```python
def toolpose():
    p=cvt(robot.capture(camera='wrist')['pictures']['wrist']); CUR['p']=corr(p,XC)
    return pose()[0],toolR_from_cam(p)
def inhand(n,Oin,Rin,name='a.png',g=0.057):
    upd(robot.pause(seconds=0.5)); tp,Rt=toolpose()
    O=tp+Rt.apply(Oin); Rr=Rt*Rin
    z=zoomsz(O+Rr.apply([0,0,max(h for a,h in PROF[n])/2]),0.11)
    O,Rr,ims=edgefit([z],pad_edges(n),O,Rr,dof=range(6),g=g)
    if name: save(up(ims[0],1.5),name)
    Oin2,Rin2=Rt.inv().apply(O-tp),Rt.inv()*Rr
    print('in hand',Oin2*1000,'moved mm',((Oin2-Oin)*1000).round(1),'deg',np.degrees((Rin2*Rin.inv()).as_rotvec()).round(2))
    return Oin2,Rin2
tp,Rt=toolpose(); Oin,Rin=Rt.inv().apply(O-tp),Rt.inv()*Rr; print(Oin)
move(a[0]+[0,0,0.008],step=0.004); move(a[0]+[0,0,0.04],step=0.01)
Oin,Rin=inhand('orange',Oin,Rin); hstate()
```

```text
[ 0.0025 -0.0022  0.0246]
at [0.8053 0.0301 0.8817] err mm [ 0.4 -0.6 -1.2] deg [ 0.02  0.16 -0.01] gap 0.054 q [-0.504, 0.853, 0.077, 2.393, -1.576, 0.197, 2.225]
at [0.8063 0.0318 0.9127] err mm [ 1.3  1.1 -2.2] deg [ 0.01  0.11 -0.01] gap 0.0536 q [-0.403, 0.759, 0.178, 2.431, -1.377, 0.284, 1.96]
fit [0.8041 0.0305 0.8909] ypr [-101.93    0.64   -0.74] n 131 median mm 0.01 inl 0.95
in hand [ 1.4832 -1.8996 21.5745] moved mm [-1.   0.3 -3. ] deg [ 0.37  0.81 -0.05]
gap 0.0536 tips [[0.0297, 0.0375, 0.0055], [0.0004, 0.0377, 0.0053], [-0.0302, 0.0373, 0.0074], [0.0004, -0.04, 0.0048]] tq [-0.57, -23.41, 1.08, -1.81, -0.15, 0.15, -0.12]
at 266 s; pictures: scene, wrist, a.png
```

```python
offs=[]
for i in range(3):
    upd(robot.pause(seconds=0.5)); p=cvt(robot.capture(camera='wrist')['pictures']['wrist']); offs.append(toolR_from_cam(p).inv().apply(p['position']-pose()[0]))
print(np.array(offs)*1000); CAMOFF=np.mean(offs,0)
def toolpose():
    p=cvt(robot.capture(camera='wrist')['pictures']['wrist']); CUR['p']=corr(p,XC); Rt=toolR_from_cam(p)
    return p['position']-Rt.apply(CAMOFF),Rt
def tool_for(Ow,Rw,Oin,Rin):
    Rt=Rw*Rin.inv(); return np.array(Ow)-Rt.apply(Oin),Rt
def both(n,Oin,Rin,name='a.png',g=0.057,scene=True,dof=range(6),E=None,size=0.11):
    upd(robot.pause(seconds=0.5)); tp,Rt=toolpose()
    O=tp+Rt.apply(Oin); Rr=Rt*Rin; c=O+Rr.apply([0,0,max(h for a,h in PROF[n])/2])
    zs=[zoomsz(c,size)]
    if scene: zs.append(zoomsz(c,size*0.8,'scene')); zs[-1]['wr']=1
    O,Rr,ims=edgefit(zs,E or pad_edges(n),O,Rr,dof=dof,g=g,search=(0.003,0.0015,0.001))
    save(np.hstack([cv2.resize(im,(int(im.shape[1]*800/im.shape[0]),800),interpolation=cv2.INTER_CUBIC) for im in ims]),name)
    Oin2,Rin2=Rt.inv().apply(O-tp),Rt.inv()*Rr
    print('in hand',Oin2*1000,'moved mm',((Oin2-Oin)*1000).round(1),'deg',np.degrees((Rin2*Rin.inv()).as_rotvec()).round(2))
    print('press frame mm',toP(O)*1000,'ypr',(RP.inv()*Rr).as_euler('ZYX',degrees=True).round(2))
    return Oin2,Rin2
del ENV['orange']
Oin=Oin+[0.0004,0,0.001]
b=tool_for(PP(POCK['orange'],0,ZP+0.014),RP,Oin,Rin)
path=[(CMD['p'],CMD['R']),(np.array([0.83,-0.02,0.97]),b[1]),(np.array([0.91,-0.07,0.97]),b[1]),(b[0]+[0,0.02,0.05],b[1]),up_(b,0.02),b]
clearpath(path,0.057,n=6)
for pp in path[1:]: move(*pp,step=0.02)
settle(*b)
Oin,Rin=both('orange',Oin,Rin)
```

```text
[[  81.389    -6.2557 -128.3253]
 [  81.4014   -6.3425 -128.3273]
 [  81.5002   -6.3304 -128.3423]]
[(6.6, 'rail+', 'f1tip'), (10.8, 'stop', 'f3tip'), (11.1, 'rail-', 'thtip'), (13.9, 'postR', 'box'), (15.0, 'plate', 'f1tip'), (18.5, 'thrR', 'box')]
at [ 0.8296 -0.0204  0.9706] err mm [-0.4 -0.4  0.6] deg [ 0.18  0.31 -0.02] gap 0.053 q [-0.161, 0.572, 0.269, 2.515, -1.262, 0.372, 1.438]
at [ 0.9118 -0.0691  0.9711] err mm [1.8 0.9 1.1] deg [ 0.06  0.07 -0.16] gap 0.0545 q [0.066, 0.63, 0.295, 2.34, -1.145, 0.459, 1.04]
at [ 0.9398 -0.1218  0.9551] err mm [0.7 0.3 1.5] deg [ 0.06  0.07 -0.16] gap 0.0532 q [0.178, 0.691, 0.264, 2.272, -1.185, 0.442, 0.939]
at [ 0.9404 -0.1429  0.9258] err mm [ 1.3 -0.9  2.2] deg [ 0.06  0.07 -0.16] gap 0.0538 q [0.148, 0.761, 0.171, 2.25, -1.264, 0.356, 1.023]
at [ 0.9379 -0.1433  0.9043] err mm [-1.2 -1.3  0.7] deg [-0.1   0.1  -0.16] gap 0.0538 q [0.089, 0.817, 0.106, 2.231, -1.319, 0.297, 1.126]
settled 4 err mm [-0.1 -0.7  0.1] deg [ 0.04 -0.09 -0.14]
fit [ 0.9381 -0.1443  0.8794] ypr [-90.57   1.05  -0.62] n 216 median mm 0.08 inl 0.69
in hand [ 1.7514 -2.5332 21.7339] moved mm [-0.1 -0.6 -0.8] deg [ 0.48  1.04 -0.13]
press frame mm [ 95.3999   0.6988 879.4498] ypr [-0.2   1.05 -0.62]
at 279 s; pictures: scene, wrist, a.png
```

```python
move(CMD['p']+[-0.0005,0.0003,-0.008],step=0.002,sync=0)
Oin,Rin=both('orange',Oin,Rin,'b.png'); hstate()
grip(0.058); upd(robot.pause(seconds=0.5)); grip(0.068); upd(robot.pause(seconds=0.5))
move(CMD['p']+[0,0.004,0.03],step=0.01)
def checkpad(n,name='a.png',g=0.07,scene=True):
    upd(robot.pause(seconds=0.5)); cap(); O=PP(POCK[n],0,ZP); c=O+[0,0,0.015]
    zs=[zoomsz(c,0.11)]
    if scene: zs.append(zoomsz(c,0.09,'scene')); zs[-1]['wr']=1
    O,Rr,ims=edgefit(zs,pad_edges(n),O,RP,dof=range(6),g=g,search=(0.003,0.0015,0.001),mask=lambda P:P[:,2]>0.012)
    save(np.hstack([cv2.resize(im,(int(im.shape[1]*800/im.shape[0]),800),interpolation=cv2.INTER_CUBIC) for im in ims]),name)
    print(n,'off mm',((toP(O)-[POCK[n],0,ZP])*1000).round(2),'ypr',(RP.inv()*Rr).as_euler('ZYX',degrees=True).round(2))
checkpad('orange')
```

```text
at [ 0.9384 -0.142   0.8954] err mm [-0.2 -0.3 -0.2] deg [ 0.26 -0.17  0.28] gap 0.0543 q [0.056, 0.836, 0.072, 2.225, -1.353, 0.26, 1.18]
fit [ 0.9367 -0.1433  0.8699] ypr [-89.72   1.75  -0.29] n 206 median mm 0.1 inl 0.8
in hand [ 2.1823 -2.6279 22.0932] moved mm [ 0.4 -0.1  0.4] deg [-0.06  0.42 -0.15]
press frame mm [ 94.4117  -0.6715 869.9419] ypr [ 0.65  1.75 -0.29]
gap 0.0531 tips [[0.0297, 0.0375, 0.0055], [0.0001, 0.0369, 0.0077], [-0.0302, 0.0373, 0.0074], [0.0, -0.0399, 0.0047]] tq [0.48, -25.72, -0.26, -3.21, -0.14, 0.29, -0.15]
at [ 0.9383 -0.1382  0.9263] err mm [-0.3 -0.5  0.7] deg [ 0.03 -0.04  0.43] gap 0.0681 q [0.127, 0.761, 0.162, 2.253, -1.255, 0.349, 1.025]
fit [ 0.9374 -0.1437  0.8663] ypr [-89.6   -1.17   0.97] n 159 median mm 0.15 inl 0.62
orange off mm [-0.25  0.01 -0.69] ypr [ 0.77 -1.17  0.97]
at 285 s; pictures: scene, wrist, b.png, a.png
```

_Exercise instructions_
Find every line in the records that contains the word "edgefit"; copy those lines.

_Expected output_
    O,Rr,ims=edgefit([z],pad_edges(n),O,Rr,dof=range(6),g=g)
    O,Rr,ims=edgefit(zs,E or pad_edges(n),O,Rr,dof=dof,g=g,search=(0.003,0.0015,0.001))
    O,Rr,ims=edgefit(zs,pad_edges(n),O,RP,dof=range(6),g=g,search=(0.003,0.0015,0.001),mask=lambda P:P[:,2]>0.012)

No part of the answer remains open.